The prospect of some easing of monetary policy has already started to create a buzz after the People's Bank of China said in a statement on Wednesday that it would "at an appropriate time and in moderate degree pre-emptively adjust and fine-tune" monetary policy. The Central Bank added that it would do so based on changes in the global economy, but ruled out the prospect of higher interest rates for the time being.

The last few months have seen a notable shift in the inflation outlook: "Home sales fell and industrial output grew at the slowest pace in a year, adding pressure for measures to support growth in the world's second-biggest economy."

The same article quotes Chang Jian, an economist at Barclays Capital in Hong Kong, who says that tentative monetary easing is already underway, citing government support for small businesses and low-cost housing projects. He believes that more "aggressive" loosening would depend on further declines in inflation and growth.
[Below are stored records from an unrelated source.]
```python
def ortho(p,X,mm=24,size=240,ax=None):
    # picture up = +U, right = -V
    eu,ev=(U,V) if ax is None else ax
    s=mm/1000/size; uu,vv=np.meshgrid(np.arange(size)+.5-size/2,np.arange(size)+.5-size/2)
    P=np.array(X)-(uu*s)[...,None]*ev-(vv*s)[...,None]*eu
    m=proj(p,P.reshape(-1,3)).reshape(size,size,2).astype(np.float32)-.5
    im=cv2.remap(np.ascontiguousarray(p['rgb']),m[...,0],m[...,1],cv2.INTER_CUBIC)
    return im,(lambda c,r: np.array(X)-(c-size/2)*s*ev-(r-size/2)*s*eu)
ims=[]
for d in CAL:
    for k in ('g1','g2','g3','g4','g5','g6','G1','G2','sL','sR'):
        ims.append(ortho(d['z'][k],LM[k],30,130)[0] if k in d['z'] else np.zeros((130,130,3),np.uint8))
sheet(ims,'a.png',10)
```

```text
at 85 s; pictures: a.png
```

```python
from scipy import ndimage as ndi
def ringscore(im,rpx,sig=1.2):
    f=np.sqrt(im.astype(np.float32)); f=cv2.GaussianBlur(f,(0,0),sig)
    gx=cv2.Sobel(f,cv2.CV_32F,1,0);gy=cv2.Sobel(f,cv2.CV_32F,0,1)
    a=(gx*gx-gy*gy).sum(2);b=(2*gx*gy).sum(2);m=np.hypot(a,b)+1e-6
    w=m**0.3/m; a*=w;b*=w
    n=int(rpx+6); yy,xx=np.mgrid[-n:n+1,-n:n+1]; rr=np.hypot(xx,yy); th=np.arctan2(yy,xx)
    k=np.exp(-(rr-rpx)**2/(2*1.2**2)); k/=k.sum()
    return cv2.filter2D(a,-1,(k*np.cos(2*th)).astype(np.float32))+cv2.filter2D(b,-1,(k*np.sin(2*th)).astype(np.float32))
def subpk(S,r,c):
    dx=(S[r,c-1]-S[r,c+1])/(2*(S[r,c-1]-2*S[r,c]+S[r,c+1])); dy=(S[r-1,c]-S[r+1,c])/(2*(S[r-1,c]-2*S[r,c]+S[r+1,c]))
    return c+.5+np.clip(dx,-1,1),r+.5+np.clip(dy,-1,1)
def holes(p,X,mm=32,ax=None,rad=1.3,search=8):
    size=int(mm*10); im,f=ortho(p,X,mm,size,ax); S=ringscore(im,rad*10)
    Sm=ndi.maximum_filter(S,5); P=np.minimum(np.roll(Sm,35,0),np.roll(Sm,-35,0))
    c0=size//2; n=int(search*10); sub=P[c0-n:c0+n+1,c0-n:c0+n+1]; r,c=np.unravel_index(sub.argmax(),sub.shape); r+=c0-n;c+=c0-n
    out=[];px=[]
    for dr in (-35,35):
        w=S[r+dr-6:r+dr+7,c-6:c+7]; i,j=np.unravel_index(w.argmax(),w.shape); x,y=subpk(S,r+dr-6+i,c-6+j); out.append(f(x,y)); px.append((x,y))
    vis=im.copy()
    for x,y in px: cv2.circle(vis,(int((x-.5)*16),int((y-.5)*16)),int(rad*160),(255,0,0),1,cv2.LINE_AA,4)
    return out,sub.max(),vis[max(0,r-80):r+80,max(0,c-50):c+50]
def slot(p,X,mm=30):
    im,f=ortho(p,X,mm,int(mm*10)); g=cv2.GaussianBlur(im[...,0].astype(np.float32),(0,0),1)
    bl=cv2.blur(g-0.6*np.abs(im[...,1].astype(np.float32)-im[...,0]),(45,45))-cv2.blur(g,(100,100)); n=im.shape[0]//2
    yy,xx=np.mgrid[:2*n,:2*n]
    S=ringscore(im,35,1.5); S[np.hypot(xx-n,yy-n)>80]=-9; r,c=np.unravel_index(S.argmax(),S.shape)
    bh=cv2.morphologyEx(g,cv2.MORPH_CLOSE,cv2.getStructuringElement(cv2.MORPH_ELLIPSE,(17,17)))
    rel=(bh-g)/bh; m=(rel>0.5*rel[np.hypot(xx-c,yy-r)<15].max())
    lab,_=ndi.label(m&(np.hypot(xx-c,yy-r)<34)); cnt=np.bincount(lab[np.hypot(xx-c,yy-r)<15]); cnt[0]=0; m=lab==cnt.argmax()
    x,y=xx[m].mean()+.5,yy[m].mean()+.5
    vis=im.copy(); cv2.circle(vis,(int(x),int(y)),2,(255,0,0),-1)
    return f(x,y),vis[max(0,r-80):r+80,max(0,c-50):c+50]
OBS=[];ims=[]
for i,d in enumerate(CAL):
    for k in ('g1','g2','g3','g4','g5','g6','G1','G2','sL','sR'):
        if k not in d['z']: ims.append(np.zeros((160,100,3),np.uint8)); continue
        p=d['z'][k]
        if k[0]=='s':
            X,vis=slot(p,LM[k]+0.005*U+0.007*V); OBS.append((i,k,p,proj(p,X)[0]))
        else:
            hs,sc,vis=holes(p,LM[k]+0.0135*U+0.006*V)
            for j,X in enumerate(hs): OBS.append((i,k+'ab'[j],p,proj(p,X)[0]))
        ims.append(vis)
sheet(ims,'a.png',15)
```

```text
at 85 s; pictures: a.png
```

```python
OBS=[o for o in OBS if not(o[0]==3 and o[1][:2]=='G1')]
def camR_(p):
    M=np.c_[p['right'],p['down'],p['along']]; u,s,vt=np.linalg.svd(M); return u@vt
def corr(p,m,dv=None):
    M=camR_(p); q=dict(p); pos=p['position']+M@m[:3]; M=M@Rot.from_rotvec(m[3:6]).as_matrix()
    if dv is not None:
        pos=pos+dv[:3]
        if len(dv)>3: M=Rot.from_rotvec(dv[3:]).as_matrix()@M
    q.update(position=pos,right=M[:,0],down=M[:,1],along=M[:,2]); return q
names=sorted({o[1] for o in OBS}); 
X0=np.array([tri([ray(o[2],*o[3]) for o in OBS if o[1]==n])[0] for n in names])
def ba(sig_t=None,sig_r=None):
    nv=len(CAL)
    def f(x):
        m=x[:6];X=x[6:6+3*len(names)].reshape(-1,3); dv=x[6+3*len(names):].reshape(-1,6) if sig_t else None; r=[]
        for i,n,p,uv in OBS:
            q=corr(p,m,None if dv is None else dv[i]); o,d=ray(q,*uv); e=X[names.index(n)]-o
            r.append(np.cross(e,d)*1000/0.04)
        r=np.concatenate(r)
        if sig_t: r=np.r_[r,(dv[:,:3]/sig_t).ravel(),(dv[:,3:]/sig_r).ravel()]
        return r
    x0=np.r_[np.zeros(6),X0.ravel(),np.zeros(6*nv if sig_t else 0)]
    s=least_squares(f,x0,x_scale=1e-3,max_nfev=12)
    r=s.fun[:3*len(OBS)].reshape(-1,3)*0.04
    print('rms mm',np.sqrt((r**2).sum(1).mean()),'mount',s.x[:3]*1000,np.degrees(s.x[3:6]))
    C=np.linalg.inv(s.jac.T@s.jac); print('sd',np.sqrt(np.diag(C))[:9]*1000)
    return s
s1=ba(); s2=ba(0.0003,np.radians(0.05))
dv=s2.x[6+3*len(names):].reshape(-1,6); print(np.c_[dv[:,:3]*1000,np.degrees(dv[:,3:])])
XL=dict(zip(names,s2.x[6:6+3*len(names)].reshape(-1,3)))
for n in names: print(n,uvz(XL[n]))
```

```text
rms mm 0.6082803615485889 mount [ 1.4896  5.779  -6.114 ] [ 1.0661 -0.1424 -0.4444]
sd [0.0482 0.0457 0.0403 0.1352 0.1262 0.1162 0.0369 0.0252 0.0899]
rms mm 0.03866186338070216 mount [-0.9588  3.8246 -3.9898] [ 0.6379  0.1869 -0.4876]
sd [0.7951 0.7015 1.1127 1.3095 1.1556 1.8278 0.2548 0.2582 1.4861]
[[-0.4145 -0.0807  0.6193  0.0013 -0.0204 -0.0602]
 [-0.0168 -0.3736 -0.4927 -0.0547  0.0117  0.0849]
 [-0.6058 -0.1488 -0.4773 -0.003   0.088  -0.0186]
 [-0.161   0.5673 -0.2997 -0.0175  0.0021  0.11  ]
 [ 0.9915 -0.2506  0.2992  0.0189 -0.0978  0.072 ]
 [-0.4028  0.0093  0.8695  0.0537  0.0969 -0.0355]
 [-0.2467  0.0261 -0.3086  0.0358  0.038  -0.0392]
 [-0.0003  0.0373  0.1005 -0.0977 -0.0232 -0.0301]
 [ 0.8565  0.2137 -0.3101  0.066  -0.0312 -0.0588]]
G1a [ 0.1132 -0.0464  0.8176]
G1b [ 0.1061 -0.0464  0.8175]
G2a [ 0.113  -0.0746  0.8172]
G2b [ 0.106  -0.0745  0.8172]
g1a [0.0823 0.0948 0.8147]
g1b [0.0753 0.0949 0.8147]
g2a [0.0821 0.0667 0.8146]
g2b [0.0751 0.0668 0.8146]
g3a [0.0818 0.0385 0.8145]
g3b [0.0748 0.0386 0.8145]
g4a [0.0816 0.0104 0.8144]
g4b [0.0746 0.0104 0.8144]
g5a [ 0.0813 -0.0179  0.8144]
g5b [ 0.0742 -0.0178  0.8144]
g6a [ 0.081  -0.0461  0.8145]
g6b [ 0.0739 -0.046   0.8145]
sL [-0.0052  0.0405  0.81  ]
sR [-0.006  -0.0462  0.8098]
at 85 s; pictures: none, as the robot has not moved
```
"On the evidence of October's loan data, an easier monetary stance, with the banks pushing a few more loans out the door, is already underway. But with continued concerns about inflation, a more substantial shift toward stimulus is not on the agenda."

Caroline Maurer, co-fund manager, Henderson Horizon China fund agrees that monetary policy is likely to continue to become more accommodative: "For instance, policies to support small and medium-sized enterprises (SME) sectors have improved investors' sentiment towards China lately. Furthermore, China's fiscal strength (China fiscal revenue was up 28% year to date) puts them in good stead to support economic growth thorough social housing and subsidies on selected consumer goods and services, among other initiatives, if the global slowdown becomes more apparent." 

Virginie Maisonneuve, manager of the Schroder International Alpha fund, believes that investors are still taking the threat of a Chinese slowdown too lightly: "The tap was turned off after the stimulus policies of 2009. In doing so, small and medium sized business have struggled to gain access to credit. Property sales may have fallen, but prices have remained high.

"The situation in Europe poses a big question for Chinese policymakers. A recession in Europe could have a large impact. They will want to judge this impact before making any significant moves on monetary policy."

Either way, it appears that the cycle of raising interest in China is definitely over, barring any significant resurgence in world growth.   "A recent report by the state-owned investment bank China International Capital Corp. said policy makers have indeed turned attention toward loosening monetary policy, although the report also stressed that these changes would likely be gradual."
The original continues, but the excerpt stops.